O produto ampliado inclui características tangíveis e intangíveis (estilo, imagem, conteúdo, finalidade), apresenta-se como demonstração, veículo e incentivo do processo de mudança social intrínseco e é multifuncional para os alvos internos e externos (retorno imediato da participação, concretização da missão, experiencia de capacitação, ferramenta de comunicação, resultado para os stakeholders, produto de entretenimento e informação).
Concretiza-se assim a aproximação entre elementos do sistema de produção e consumo e formas de realização material e simbólica com diferentes níveis de envolvimento: cognitivo, emocional, económico, psicológico e moral.
Experiencia e fruição artística juntam os parceiros no duplo contexto de “música” e “consumo” enquanto formas de “agir social dotadas de significado” [6], que apelam ao sentido de pertença e identificação, criam satisfação pessoal e prazer estético individual mas também denotam níveis de atenção, interesse e ação na esfera cultural e social.
Começando por influenciar motivações e comportamentos quotidianos ligados ao consumo e às causas sociais, incentiva-se uma transformação profunda e progressiva de ideias e valores de cidadania e participação, no plano individual e coletivo.
As atitudes de responsabilidade social estratégica dos parceiros externos permitem ultrapassar a lógica de caridade em prol do investimento social, para os projetos ganharem estabilidade e amplitude: pode estabelecer-se compromissos a médio e longo prazo disponibilizando competências (literacia, cursos, formação profissionalizante), serviços (i.e. serviços dos bancos financiadores, campanhas de comunicação, produções artísticas), recursos (tornar-se cliente das empresas sociais criadas pelos ex-utentes dos projetos), tempo e instalações (espaço de interação entre ex-utentes, profissionais, sociedade civil, os seus trabalhadores e stakeholders), fomentando educação, empreendedorismo e novos circuitos económicos.

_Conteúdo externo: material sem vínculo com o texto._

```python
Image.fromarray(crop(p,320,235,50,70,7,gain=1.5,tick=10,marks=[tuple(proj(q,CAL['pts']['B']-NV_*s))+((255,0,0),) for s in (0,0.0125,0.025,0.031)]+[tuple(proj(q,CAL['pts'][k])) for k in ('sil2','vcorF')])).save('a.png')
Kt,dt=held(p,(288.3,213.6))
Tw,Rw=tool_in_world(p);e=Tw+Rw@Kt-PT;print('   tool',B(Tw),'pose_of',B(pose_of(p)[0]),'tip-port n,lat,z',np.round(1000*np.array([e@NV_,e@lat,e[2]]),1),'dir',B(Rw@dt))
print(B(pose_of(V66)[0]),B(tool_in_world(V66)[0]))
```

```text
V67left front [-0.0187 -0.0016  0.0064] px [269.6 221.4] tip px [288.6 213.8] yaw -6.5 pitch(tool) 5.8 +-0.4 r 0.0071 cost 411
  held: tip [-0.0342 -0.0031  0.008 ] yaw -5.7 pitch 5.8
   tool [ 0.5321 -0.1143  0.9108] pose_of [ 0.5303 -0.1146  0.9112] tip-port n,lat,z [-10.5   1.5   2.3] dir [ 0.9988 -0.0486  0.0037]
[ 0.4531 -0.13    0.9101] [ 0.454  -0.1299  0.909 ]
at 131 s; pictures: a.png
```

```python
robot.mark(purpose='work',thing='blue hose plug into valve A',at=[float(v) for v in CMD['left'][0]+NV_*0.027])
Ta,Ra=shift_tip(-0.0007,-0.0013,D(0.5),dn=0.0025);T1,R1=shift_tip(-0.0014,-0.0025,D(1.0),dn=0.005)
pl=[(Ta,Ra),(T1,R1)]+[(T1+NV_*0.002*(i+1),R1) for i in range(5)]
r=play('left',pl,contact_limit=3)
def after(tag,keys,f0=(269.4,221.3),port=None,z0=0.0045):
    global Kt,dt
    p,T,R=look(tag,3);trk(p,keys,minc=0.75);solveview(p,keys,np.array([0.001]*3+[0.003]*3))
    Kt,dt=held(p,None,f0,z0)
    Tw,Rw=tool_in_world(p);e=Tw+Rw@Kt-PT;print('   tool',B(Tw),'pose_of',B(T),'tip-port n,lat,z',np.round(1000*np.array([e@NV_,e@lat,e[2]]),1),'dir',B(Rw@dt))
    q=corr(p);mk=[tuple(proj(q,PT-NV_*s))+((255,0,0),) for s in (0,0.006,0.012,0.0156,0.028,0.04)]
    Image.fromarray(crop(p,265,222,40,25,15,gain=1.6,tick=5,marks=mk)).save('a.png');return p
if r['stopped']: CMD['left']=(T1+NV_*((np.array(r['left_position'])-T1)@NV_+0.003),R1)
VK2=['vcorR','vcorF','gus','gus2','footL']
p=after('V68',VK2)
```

A consciencialização e a partilha dos problemas sociais e das suas possíveis resoluções transformam a obrigação da contribuição social em oportunidades de cidadania ativa, através do desenvolvimento do bem comum a partir de acções de responsabilidade individual, “não para que todos sejam artistas mas para que ninguém seja escravo” [7].
Notas
[1] Bauman, Zygmunt (2009), Voglia di comunità, Roma-Bari: Editori La Terza.
[2] Foà, Caterina; Raquel, B. Ribeiro (2013), Da responsabilidade social das organizações ao consumo responsável. Projectos sociais e produtos culturais gratuitos, In H. V. Neto; S.L. Coelho (Eds) – Proceedings CIVE MORUM 2013 International Congress, Porto: Civeri Publishing, pp. 151-155.
[3] Kotler, Philp; Zaltman, Gerald (1971), Social Marketing: An Approach to Planned Social Change, Journal of Marketing, 35 (7), 3-12.
[4] Foà, Caterina (2010), Musica, Comunicazione e Responsabilità Sociale. Analisi comparativa di due progetti educativi per l’integrazione sociale in Itália e Portogallo, Milão: Università degli Studi di Milano.
[5] Bauman, Zygmunt (2009), Voglia di comunità, Roma-Bari: Editori La Terza.
[6] Di Nallo, Egeria.; Paltrinieri, Roberta (2006). Cum Sumo. Prospettive di analisi del consumo nella società globale, Milão: Franco Angeli.
[7] Rodari, Gianni (2006), Grammatica della fantasia, Torino: Einaudi.